Silently, I drop my sweats and underwear, and my cock is standing at full attention, and my mother's fingers are on it. She's gentle at first, slipping her fingers over the length of me. She looks at me, and I'm trembling. I feel like this is some sort of weird wrong. Like, I want it, and she wants it's so why is it wrong? But, then, I think of when I fucked that stupid bitch last night, and like, she didn't want it at all, even though I paid for it, and I have no guilt about that. But this is fucking with me. Making me dizzy.

Then she drops to her knees.

***

His cock is big. Not enormous, but bigger than I remember his father's being. But, again, I don't know if I ever measured it. We were so fucked up all the time, and I was drunk, asleep, or biding my time when he fucked me, so I'm not sure I remember that much about our sex life.

It doesn't taste good. He needs much better hygiene. But, he fills my mouth nicely. It's very hard, good girth. And as I massage his testicles and hear him moan, I know I'm kind of right doing this. I mean, it's weird to me that I want to do it. I have never thought I'd ever be at all into this. I've read stuff online, but dudes make shit up all the time. The guys obsessed with their moms will lie and say that all the sudden, one day, their mom is into them and starts fucking them.

I hold back a laugh as I think it. I'm that mom, the one from the idiotic stories online that bear no resemblance to reality. To swallow the laugh, I take him deeper, and his hands clench my hair. Good boy. He pushes the back of my head, just a little. I fight him a little, just to see what he'll do. Will he take some more control? Does he even want any control? Does me want me to coddle him, even in sex? The idea of it makes me angry. And if I weren't a sopping mess between my thighs, and my knees weren't in absolute agony doing this on the kitchen floor, I'd stop and storm out. But, I'm invested now. I'm sucking Jeff's dick. Jeff's just a guy. And his dick is in my mouth, and he moans nicely. Pushes me onto his cock, not hard, but he's in control. Jeff is a guy who likes to drive when he needs to.

I pull off of him and take a few seconds to get back to my feet. I kiss him and it's this I really hate.
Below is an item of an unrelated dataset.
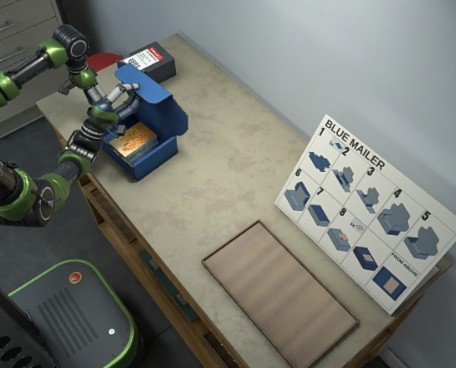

He has terrible technique and his breath is awful, smells like rotten cheese or something. "Let's fuck on the couch," I suggest. I start to walk, tugging him by his cock.

"No." His voice is deep. I have my back to him, so I don't know what his face looks like, but I imagine it's suddenly stern, angry looking. He grabs my arm and pulls me round to face him. "I'm fucking you here."

He pushes me onto the kitchen table. I flail an arm as I land on the table, knocking the bowl of cereal and milk asunder. The spoon clatters to the floor and I listen to it reverberate on the floor as it rocks till it finds balance. He pulls my shorts off. He jabs at my pussy thoughtlessly. Just fingers fumbling about like a fucking idiot.

"Hey," I say to him. "Take a minute. Figure it out. It can feel good for me if you try to find my clit."

His whole body stiffens. He growls at me. "I'm going to fuck you how I wanna fuck you." A deep breath. "MOM!"

This is a terrible fucking idea. I want out, but I feel like I'm sort of stuck. I started it. Gotta finish it. Maybe?

He levels my hips to the end of the table, spreads me. Again, his fucking fingers. He's ham handed at everything this little shit. I reach down, take his hands with mine. He snarls, but he doesn't pull back. I lead his index finger to my clit, rub it up and down. Circle my vagina. I'm guiding every movement, so I know what I like. I don't moan deliberately, but it happens.